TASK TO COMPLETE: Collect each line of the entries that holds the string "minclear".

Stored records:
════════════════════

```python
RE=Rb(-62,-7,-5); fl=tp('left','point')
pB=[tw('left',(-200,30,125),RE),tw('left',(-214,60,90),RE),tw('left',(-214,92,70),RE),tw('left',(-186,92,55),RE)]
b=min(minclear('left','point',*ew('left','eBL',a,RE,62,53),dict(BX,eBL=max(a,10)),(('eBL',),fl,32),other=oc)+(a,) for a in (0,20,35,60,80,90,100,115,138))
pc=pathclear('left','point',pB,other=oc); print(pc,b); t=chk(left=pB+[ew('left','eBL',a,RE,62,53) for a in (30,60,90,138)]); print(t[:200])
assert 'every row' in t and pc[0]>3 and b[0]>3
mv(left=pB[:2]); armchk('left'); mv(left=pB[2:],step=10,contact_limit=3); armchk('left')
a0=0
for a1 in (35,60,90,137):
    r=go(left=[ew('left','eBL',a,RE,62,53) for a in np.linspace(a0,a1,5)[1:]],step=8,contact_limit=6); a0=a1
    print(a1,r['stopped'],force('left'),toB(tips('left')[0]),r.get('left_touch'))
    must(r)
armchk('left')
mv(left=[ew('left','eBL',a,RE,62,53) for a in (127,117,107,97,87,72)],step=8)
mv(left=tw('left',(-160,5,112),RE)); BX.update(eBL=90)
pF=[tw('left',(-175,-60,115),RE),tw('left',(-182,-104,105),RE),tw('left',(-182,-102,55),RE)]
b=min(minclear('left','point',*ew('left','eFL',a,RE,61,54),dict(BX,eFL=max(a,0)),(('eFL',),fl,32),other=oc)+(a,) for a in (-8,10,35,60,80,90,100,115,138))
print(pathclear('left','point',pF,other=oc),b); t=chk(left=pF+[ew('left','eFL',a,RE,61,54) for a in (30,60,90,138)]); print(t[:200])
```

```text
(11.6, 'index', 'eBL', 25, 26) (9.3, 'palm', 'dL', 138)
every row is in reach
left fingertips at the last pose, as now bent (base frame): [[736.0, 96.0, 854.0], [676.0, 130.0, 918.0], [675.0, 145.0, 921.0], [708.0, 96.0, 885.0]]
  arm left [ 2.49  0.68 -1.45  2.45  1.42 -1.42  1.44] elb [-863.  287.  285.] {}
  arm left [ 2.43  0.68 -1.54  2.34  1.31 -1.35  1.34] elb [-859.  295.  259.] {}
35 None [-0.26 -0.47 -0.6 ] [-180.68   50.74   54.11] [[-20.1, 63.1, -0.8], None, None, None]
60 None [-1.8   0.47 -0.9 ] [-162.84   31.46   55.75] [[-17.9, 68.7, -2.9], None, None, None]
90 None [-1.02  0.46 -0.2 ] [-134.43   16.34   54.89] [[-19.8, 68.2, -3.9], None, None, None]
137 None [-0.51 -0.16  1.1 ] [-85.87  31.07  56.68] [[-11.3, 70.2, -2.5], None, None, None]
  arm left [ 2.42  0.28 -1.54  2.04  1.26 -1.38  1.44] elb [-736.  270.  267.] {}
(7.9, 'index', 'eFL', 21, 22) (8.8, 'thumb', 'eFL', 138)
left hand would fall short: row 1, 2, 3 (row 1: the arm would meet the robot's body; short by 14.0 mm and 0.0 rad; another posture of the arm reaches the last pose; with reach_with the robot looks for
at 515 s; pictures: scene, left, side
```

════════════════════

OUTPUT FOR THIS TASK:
b=min(minclear('left','point',*ew('left','eBL',a,RE,62,53),dict(BX,eBL=max(a,10)),(('eBL',),fl,32),other=oc)+(a,) for a in (0,20,35,60,80,90,100,115,138))
b=min(minclear('left','point',*ew('left','eFL',a,RE,61,54),dict(BX,eFL=max(a,0)),(('eFL',),fl,32),other=oc)+(a,) for a in (-8,10,35,60,80,90,100,115,138))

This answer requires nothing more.